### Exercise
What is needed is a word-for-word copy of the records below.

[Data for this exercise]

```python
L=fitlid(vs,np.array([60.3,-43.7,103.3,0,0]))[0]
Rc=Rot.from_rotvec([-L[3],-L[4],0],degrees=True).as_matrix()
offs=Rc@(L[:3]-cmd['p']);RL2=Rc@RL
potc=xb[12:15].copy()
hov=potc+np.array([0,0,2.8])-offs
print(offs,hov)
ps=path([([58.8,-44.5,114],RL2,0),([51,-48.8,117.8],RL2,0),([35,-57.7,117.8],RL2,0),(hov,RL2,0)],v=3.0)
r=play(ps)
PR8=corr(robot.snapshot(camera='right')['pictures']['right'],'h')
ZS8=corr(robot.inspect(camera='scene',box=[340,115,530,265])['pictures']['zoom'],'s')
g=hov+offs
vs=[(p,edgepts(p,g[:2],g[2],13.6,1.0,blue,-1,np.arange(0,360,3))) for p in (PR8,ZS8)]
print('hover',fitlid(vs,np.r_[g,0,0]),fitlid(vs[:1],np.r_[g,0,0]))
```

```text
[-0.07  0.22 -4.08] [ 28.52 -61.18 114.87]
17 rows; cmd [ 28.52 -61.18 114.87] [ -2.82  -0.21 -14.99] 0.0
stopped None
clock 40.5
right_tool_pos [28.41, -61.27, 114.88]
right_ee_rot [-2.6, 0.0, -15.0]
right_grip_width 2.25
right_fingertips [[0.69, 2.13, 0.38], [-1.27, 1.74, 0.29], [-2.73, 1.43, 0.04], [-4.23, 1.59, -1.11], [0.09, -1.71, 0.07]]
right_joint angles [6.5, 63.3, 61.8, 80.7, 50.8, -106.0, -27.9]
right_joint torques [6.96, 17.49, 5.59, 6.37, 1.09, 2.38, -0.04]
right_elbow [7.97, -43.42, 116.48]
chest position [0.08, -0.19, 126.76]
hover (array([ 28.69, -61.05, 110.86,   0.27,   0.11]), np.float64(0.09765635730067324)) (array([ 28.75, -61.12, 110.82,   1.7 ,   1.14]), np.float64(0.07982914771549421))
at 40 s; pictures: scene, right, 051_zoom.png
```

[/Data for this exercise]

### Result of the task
```python
L=fitlid(vs,np.array([60.3,-43.7,103.3,0,0]))[0]
Rc=Rot.from_rotvec([-L[3],-L[4],0],degrees=True).as_matrix()
offs=Rc@(L[:3]-cmd['p']);RL2=Rc@RL
potc=xb[12:15].copy()
hov=potc+np.array([0,0,2.8])-offs
print(offs,hov)
ps=path([([58.8,-44.5,114],RL2,0),([51,-48.8,117.8],RL2,0),([35,-57.7,117.8],RL2,0),(hov,RL2,0)],v=3.0)
r=play(ps)
PR8=corr(robot.snapshot(camera='right')['pictures']['right'],'h')
ZS8=corr(robot.inspect(camera='scene',box=[340,115,530,265])['pictures']['zoom'],'s')
g=hov+offs
vs=[(p,edgepts(p,g[:2],g[2],13.6,1.0,blue,-1,np.arange(0,360,3))) for p in (PR8,ZS8)]
print('hover',fitlid(vs,np.r_[g,0,0]),fitlid(vs[:1],np.r_[g,0,0]))
```

```text
[-0.07  0.22 -4.08] [ 28.52 -61.18 114.87]
17 rows; cmd [ 28.52 -61.18 114.87] [ -2.82  -0.21 -14.99] 0.0
stopped None
clock 40.5
right_tool_pos [28.41, -61.27, 114.88]
right_ee_rot [-2.6, 0.0, -15.0]
right_grip_width 2.25
right_fingertips [[0.69, 2.13, 0.38], [-1.27, 1.74, 0.29], [-2.73, 1.43, 0.04], [-4.23, 1.59, -1.11], [0.09, -1.71, 0.07]]
right_joint angles [6.5, 63.3, 61.8, 80.7, 50.8, -106.0, -27.9]
right_joint torques [6.96, 17.49, 5.59, 6.37, 1.09, 2.38, -0.04]
right_elbow [7.97, -43.42, 116.48]
chest position [0.08, -0.19, 126.76]
hover (array([ 28.69, -61.05, 110.86,   0.27,   0.11]), np.float64(0.09765635730067324)) (array([ 28.75, -61.12, 110.82,   1.7 ,   1.14]), np.float64(0.07982914771549421))
at 40 s; pictures: scene, right, 051_zoom.png
```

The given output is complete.